Digital eye deters proxy attendance among Meghalaya’s teachers Premium
The Hindu
Complaints about the poor quality of teaching and teacher absenteeism from parents and educational activists had made the East Jaintia Hills district authority engage digital experts to work on an integrated attendance system.
The school was familiar, but the teachers were not. Something was wrong, Clive Suchiang thought, after visiting the Saipung Secondary School, in the East Jaintia Hills district, a few days ago. It took some asking around for the social activist to find out things, for a change, were right.
“Some of the teachers I knew seemed to have been replaced overnight. Then I learnt these strangers were the real teachers appointed by the government long ago. They only turned up for duty recently because of a new digital attendance system,” he said.
The “teachers” Mr. Suchiang was acquainted with turned out to have been “appointed” by the genuine teachers for a fraction of their monthly pay, to take classes on their behalf while they pursued other work, ran businesses, or simply stayed home.
Saipung is one of the remotest areas of the 2,040 sq. km. district, one of 11 in the State.
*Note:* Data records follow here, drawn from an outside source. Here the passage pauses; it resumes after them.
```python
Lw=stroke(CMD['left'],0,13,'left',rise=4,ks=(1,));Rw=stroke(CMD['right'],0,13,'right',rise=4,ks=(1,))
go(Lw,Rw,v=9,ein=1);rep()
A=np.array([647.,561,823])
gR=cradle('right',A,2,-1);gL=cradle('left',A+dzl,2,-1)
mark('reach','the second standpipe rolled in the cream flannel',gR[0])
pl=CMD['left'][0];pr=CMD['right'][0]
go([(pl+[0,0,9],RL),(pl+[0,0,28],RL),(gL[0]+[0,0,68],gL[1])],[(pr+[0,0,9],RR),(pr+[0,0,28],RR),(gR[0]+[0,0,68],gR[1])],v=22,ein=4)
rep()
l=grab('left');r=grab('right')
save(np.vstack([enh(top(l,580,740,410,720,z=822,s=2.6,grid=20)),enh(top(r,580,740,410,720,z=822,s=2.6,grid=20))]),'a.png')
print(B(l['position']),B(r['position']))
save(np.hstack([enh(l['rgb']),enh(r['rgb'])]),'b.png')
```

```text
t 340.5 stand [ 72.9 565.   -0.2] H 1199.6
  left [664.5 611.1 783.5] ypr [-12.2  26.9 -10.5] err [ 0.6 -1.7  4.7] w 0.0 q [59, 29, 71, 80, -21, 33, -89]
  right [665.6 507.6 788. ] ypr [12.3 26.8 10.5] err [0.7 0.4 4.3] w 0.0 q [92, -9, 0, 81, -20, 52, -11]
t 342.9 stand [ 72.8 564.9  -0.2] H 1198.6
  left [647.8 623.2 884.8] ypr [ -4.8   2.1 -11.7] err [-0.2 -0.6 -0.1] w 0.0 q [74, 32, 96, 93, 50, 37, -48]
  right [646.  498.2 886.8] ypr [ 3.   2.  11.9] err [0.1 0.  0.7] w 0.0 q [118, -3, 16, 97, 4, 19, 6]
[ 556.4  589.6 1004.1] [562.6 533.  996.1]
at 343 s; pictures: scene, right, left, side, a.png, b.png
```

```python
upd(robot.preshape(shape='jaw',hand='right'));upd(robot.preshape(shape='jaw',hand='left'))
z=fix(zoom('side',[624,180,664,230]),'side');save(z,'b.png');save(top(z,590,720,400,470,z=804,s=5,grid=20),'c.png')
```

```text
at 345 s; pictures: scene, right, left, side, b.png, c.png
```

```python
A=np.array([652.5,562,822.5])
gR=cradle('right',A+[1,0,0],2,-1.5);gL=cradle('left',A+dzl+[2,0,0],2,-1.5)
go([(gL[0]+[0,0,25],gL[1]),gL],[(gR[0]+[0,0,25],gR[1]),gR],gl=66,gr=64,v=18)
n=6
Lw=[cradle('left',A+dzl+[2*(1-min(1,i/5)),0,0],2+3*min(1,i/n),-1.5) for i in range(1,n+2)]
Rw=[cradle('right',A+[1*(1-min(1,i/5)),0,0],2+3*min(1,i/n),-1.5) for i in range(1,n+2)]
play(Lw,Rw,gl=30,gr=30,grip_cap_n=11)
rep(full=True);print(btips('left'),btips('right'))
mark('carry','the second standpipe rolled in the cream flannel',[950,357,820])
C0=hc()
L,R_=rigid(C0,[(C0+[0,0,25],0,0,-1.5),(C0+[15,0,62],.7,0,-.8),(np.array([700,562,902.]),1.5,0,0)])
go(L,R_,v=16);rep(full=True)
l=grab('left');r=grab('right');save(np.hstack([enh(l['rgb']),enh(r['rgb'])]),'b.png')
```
With its rounded hills and abandoned mines, the East Jaintia Hills were once the hub of Meghalaya’s rat-hole coal mining banned by the National Green Tribunal in April 2014.
But accessibility and proximity to Khliehriat, the district headquarters, was no insurance against the problem of proxy teachers and absenteeism in many of the district’s lower primary, upper primary, and secondary schools. One such school used to be the Lad Rymbai B Lower Primary School, about 8 km from Khliehriat.
“The parents are happy that their children are now going to school because the actual teachers are taking classes. Most children used to skip classes even a fortnight ago, before the digital attendance stopped the khushi-khushi (according to one’s whims) system,” Jasper Bareh, the headman of Lad Rymbai B village said.